November Consumer Confidence

Written by Peter Wright

In November consumer confidence declined for the third consecutive month. This was entirely due to the expectations component of the index.

On a three month moving average basis the news looks better (Figure 1). On this basis the present situation component has been little changed for four months but expectations have taken a dive, probably because of continued uncertainty about future government policies regarding the budget and health care. The present situation measure is 18.4 points up on where it was a year ago but expectations are now lower (Table 1).  

Moody’s summarized as follows:

“In line with other consumer confidence measures, buyers exhibited less enthusiasm in November. This was against expectations for shoppers to reclaim some of the gusto lost in October’s government shutdown. The drop in sentiment was spurred by more dour assessments of current conditions, though pessimism over the future played the biggest role in the decline. Of note is buyers’ expectation that the jobs recovery will tread water over the next six months, holding incomes in place. However, on the bright side, the labor market differential (the share of respondents who say jobs are plentiful minus those who feel they’re hard to get) narrowed to 22.2, meaning the jobless rate may have ticked lower this month.

Consumer fundamentals remain mixed. On the bright side, households have deleveraged aggressively over the past few years, bringing their debt-service ratio to multidecade lows. Further, the share of delinquent credit balances is at a six-year low, with far fewer mortgage delinquencies than in the midst of the recession. Also supporting shoppers is the housing recovery, which is making homeowners feel wealthier as real estate prices rise.

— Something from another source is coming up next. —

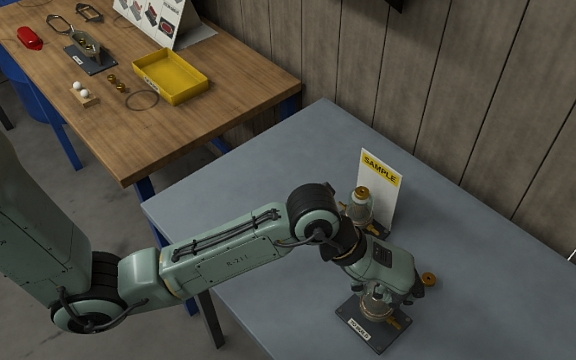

Still, the jobs recovery has been only moderate, and millions of people remain unemployed with millions of others waiting on the sidelines to re-enter the job market as it thaws out. With nearly three unemployed workers for every job opening, there is little incentive for employers to ratchet up worker pay. Buyers are earmarking cash to pay down debts and average earnings are stuck in a rut, so it’s little surprise that consumer spending growth has slowed from earlier in the recovery.”

The official Conference Board news release reads as follows:

The Conference Board Consumer Confidence Index, which had decreased sharply in October, declined again in November. The Index now stands at 70.4 (1985=100), down from 72.4 in October. The Present Situation Index edged down to 72.0 from 72.6. The Expectations Index declined to 69.3 from 72.2 last month. The monthly Consumer Confidence Survey, based on a probability-design random sample, is conducted for The Conference Board by Nielsen, a leading global provider of information and analytics around what consumers buy and watch. The cutoff date for the preliminary results was November 15.

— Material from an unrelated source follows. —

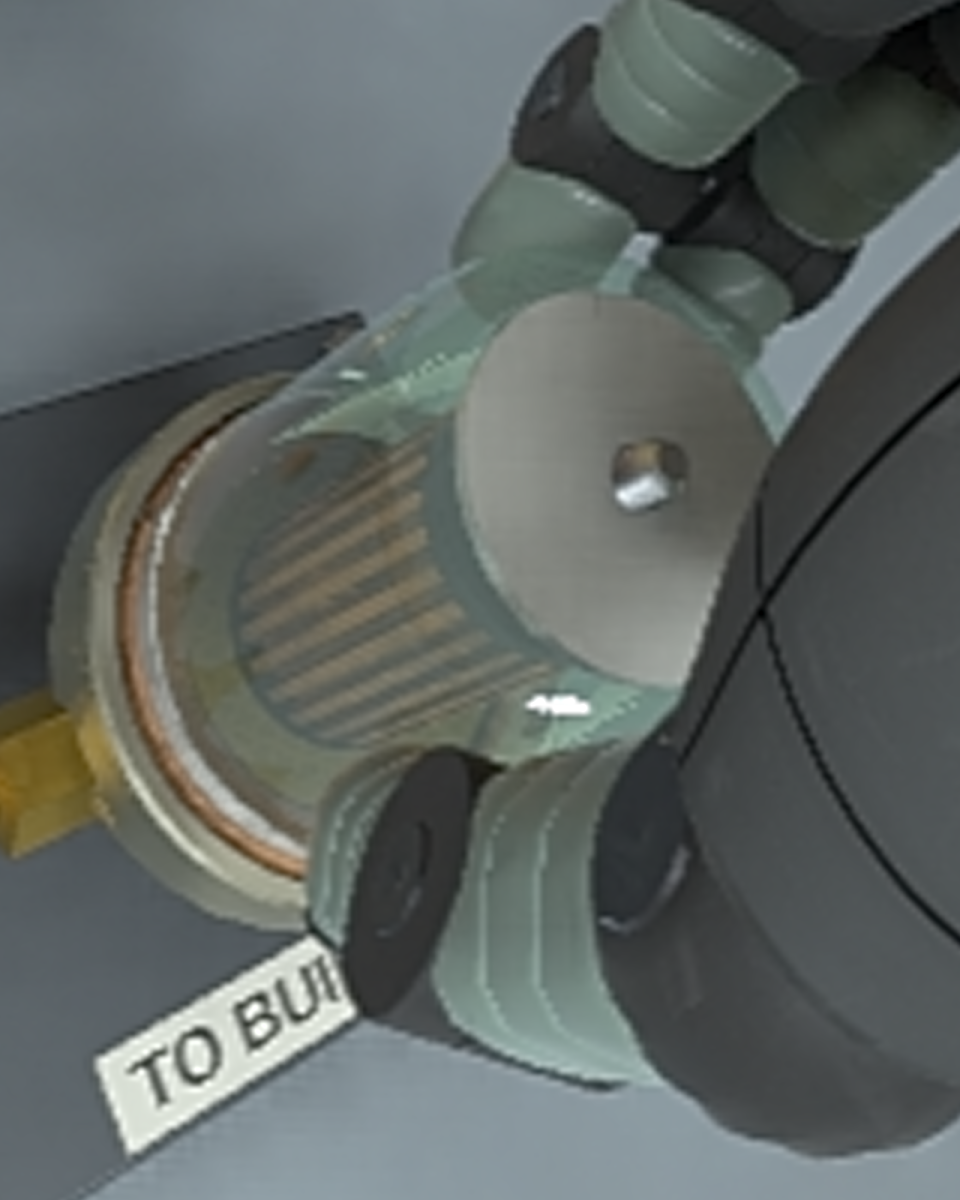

Said Lynn Franco, Director of Economic Indicators at The Conference Board: “Consumer confidence declined moderately in November after sharply declining in October. Sentiment regarding current conditions was mixed, with consumers saying the job market had strengthened, while economic conditions had slowed. However, these sentiments did not carry over into the short-term outlook. When looking ahead six months, consumers expressed greater concern about future job and earning prospects, but remain neutral about economic conditions. All in all, with such uncertainty prevailing, this could be a challenging holiday season for retailers.”

Consumers’ assessment of overall current conditions decreased slightly. Those claiming business conditions are “good” edged up to 19.9 percent from 19.5 percent, while those claiming business conditions are “bad” increased to 25.2 percent from 23.0 percent. Consumers’ appraisal of the job market was little changed. Those saying jobs are “plentiful” ticked up to 11.8 percent from 11.6 percent, while those saying jobs are “hard to get” decreased slightly to 34.0 percent from 34.9 percent.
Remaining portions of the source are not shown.